By THE OBSERVER UG
Kiira Motors Corporation (KMC), Uganda’s budding indigenous mobility enterprise has presented a Shs 524 billion proposed business investment budget for the FY 2024/25 to the parliament’s presidential affairs committee.
“We are counting on guidance and support from the government to explore sustainable, timely and innovative funding for the corporation,” Paul Isaac Musasizi, KMC chief executive officer told the committee on Friday.
Operationalized in 2018, the government fully owns KMC, and Makerere University with a shareholding of 96 per cent and 4 per cent respectively. The entity’s core business objective is to develop, make and sell sustainable mobility solutions (motor vehicles, parts, systems and services) in Africa.
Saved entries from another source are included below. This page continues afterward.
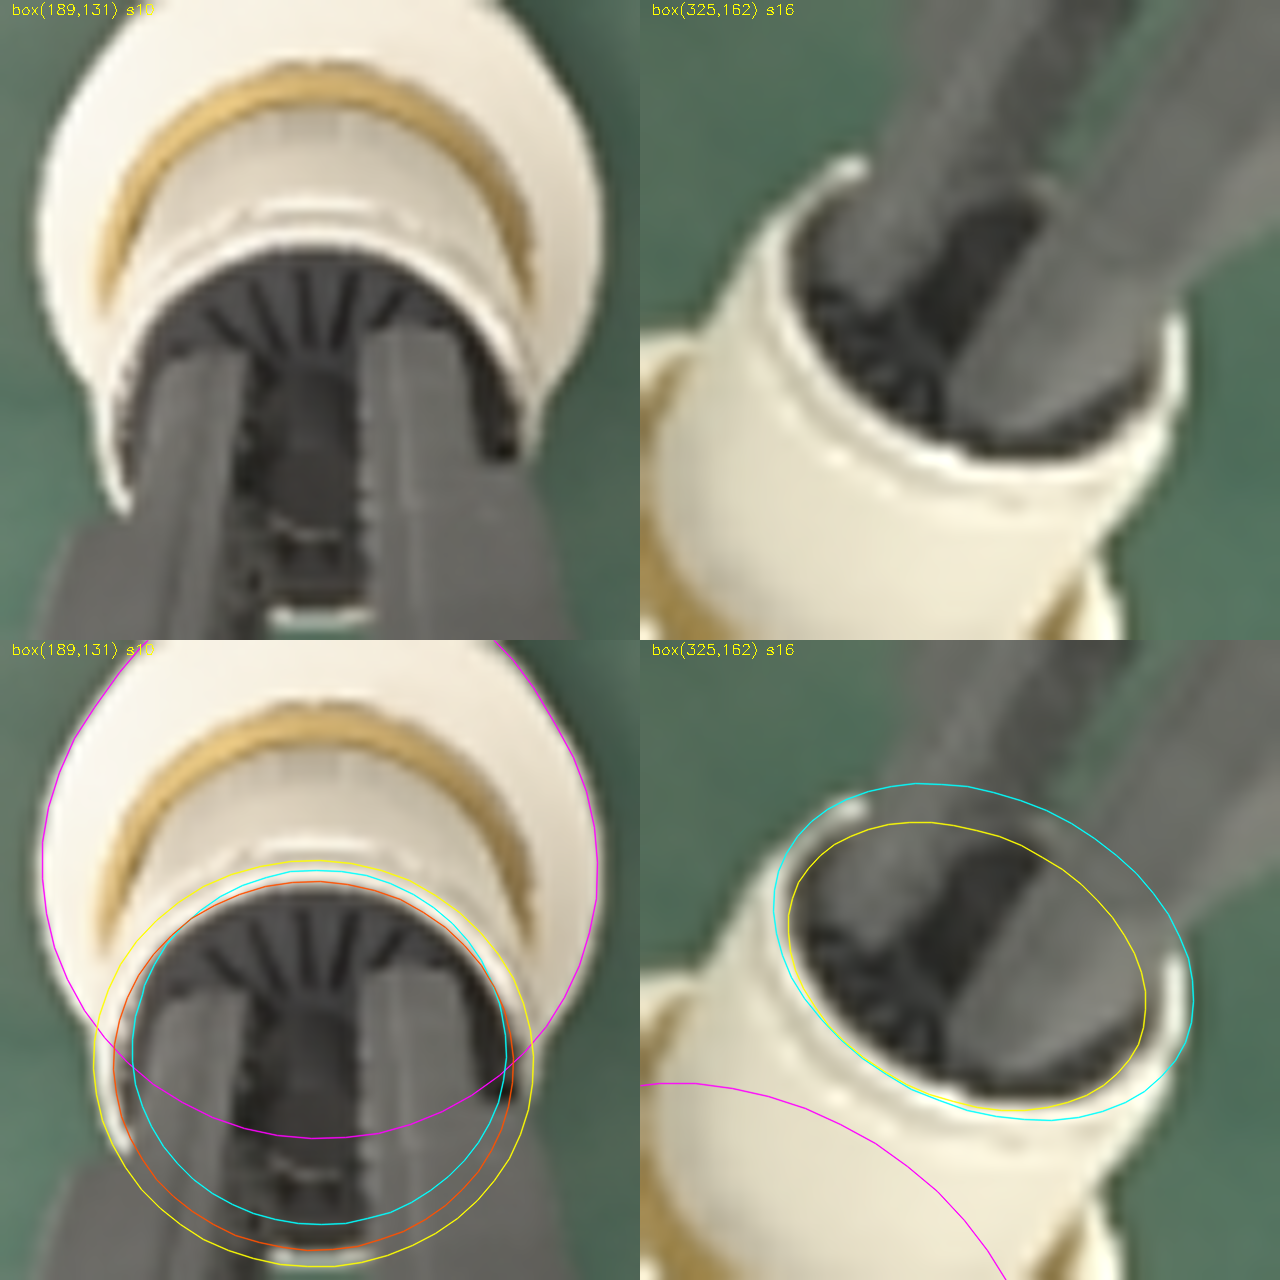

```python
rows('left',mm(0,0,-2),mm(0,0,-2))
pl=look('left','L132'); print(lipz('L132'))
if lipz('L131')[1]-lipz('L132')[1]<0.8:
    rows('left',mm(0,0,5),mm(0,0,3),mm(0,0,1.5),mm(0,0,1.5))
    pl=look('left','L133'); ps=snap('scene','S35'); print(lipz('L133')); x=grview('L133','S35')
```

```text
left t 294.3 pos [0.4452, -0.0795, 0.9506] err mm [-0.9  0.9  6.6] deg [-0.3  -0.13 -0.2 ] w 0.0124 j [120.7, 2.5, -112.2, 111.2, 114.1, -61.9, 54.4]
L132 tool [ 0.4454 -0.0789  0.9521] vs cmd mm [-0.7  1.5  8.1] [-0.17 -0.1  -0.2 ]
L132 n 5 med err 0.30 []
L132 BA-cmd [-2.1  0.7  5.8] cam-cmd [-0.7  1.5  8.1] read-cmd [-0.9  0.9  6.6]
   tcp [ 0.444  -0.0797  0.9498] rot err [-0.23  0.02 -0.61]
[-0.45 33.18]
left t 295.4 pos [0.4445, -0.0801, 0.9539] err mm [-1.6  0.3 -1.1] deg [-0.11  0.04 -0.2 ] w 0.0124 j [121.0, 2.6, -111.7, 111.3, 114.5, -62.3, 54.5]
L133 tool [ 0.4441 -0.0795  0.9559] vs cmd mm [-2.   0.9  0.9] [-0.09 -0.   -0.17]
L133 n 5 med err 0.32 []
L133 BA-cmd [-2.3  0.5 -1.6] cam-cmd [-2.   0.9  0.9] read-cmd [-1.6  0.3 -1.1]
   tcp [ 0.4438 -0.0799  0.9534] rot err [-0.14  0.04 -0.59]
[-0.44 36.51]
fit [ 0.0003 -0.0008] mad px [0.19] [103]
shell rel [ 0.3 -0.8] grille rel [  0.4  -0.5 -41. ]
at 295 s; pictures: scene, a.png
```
Musasizi explained that KMC seeks to extend the value chain of material, harness the potential of innovative young people, substitute the importation of mobility solutions, and make the country a net source of e-mobility solutions.
The corporation’s five-year business plan already approved by the National Planning Authority (NPA) spans from 2023 to 2028 to progress the entity to cash flow positive status. Among the key cost drivers in the five-year plan include the construction, tooling and furnishing Kiira vehicle plant (KVP); parts and materials for plant commissioning; master store, human capital and capacity development, business development, and operating expenses.
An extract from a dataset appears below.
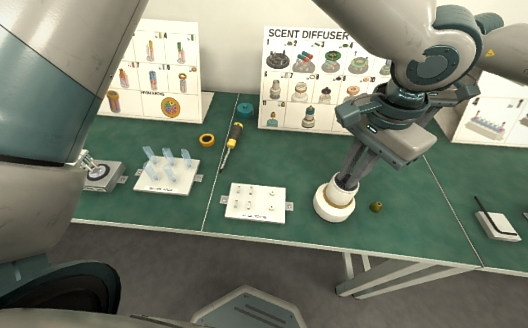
Denis Onekalit Amere, Kitgum municipality Kiira Motors stands as Uganda’s premier and substantive entity with practical skilling capabilities for the present and future automotive industry workforce which legislators must support through adequate appropriation.
Committee chairperson Jesca Ababiku, also the Adjumani District Woman representative observed that building a native motor vehicle industry is consistent with Uganda’s aspirations and pathways to Vision 2040 outlined in the National Development Plan (NDP III).
In the current FY 2023/24, the corporation requires Shs 80 billion to operationalize the vehicle plant start-up facilities in Jinja and parts and materials to produce 30 buses to consolidate the production skills of the team on the newly installed production line and enhance consumer confidence.
But ministry of Finance, Planning, and Economic Development appropriated Shs 32.5 billion leaving a funding gap of Shs 99.5 billion. Currently, the overall funding gap for the corporation stands at Shs 134.14 billion. The government has so far capitalized the corporation to the tune of Shs 335 billion for the period between 2018 and 2023.
The entity with an ambitious target of producing 150,000 vehicles annually by 2030 currently employs 168 staff directly in the engineering, production, finance, administration, marketing and sales and will rise to 600 once the KVP is commissioned.
As of March 2024, construction of the vehicle plant start-up facilities is at 86 per cent completion and is projected to be ready for commissioning by October. Since its establishment, Kiira Motors has produced 16 buses at National Enterprise Corporation (NEC) Luweero Industries in Nakasongola which are on the road while 23 are on the production line.